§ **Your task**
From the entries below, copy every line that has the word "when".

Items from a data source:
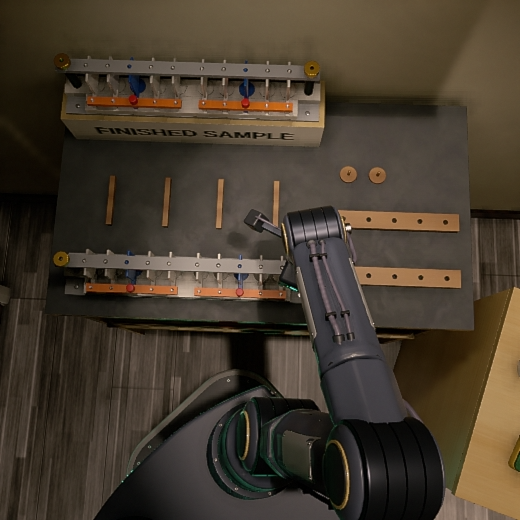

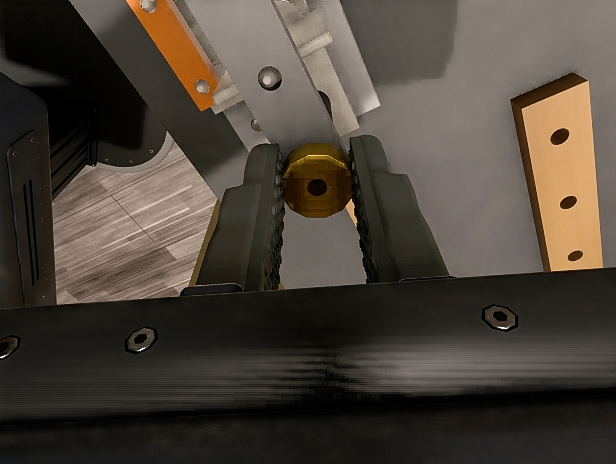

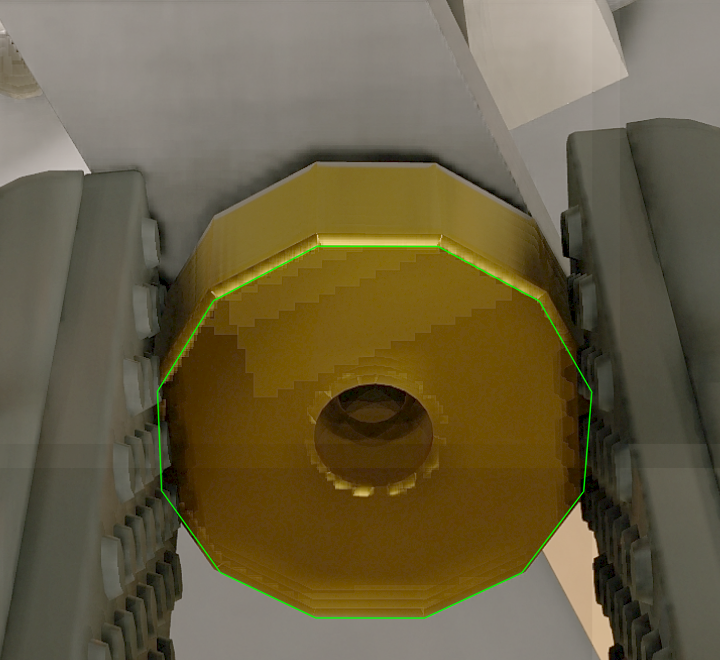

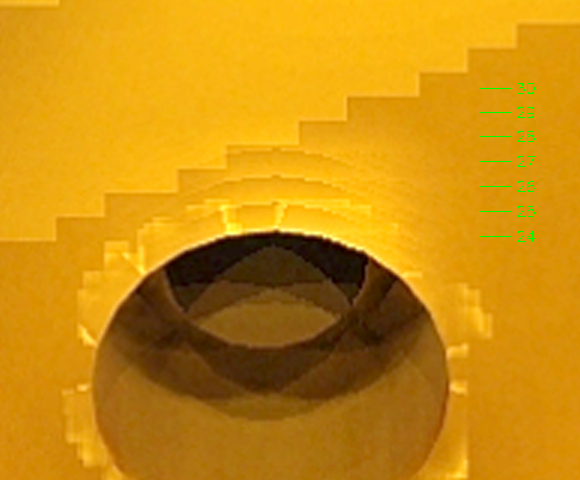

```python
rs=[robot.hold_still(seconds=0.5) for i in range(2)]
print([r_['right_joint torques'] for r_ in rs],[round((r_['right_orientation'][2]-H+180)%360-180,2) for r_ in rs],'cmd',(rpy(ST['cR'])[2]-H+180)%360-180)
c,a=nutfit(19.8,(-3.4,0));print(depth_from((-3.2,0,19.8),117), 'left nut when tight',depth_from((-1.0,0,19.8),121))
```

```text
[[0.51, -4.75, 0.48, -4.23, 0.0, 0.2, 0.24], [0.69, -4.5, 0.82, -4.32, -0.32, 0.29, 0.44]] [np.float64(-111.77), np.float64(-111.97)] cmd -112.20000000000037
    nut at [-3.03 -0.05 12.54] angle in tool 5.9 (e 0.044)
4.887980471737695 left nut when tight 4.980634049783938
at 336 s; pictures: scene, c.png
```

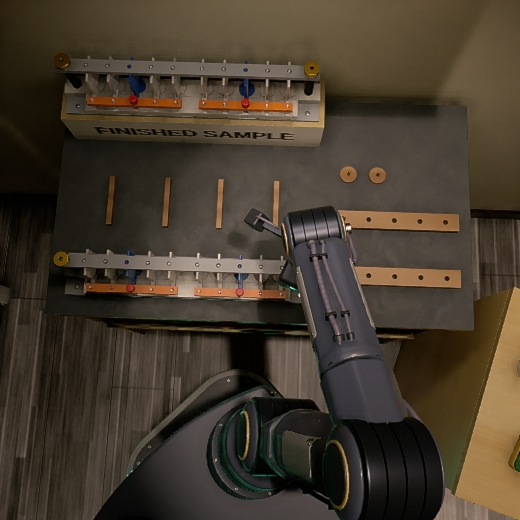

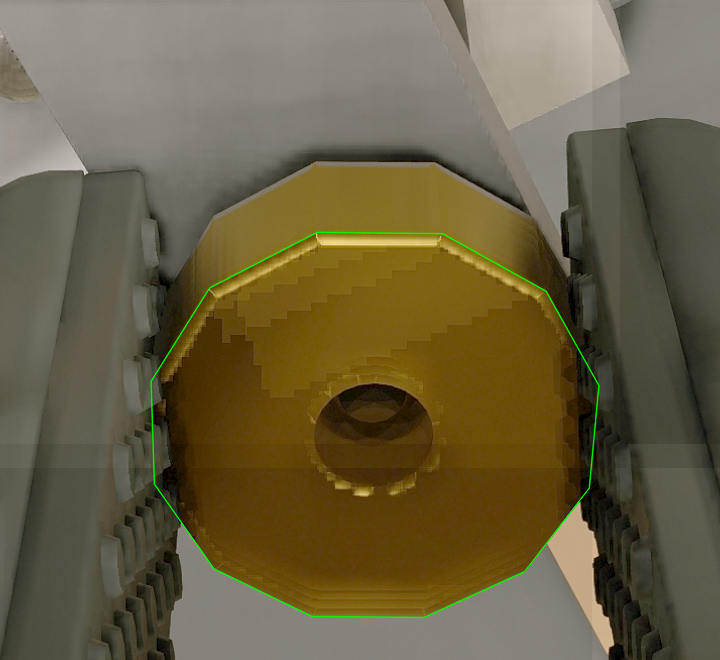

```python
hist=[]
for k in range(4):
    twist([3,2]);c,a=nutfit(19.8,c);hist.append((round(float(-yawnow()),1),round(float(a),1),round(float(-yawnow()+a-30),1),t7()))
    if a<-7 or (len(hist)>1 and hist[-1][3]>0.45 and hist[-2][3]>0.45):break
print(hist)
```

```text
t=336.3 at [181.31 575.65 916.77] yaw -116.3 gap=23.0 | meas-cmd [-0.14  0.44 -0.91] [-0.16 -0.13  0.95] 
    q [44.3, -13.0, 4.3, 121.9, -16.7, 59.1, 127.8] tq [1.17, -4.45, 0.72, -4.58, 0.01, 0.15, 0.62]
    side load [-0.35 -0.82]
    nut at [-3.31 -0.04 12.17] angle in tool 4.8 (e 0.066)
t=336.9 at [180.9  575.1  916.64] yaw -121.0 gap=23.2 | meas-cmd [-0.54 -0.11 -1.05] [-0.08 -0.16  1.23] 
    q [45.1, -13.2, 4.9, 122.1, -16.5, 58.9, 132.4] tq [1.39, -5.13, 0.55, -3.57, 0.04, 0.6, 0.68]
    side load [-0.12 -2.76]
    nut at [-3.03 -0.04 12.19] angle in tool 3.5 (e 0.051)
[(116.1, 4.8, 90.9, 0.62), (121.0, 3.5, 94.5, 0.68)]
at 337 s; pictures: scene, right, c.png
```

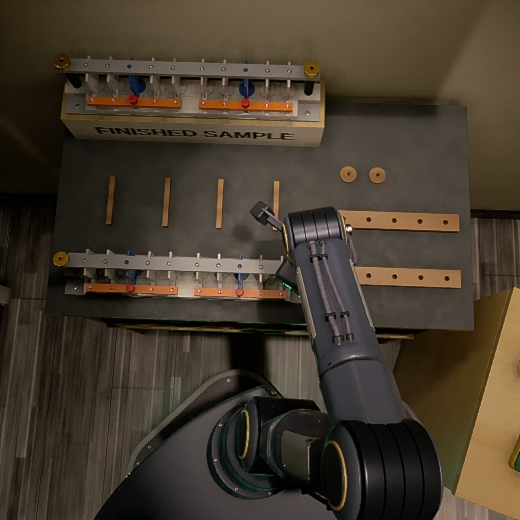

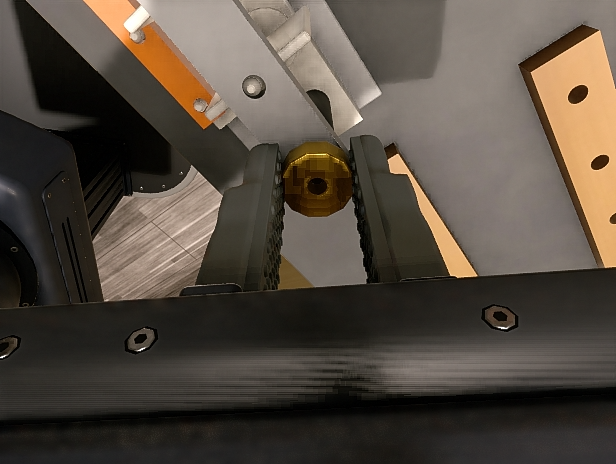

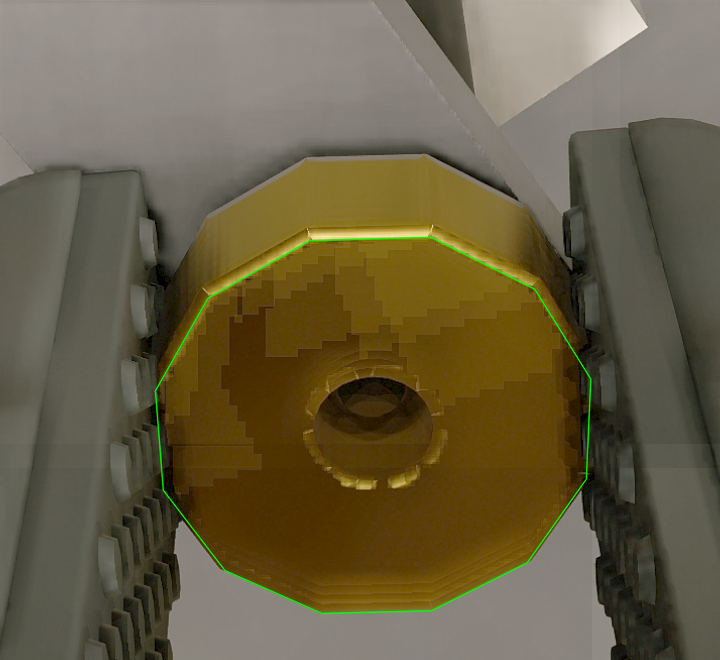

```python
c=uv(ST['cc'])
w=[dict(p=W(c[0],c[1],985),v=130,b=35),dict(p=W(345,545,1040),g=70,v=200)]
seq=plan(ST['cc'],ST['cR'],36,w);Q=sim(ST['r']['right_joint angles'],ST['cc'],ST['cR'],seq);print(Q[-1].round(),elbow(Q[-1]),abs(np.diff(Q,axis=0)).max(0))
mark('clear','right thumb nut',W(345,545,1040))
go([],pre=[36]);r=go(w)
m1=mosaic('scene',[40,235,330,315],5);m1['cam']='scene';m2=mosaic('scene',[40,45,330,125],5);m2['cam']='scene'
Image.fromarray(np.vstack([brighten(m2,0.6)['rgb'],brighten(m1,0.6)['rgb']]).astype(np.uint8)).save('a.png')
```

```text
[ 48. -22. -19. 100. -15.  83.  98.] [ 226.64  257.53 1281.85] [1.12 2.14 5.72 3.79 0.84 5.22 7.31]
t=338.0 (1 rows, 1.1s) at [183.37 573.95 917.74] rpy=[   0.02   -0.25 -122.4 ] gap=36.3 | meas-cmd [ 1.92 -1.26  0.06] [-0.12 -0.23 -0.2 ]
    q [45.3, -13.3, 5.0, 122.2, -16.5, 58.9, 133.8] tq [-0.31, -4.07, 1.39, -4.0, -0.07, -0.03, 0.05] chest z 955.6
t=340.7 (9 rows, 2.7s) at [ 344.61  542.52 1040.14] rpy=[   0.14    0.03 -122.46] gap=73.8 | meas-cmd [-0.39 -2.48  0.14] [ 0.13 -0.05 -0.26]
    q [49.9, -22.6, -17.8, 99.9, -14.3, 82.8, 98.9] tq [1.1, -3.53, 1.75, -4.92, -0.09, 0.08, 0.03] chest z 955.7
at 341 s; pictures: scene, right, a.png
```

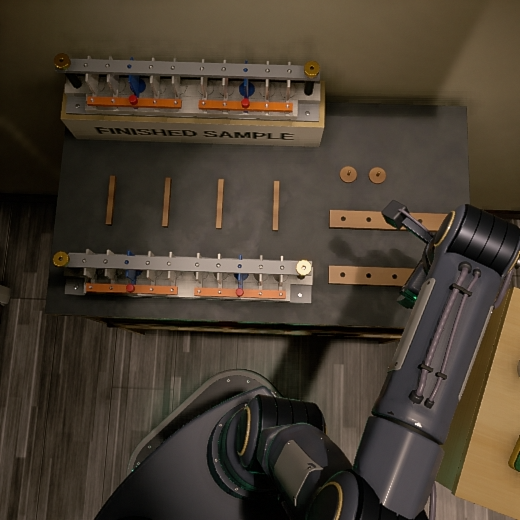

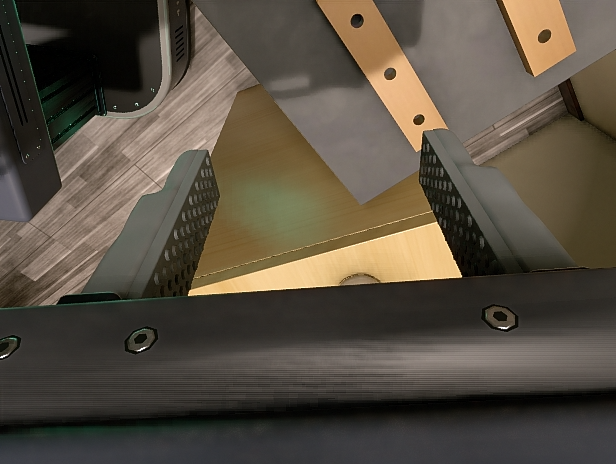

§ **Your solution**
c,a=nutfit(19.8,(-3.4,0));print(depth_from((-3.2,0,19.8),117), 'left nut when tight',depth_from((-1.0,0,19.8),121))
4.887980471737695 left nut when tight 4.980634049783938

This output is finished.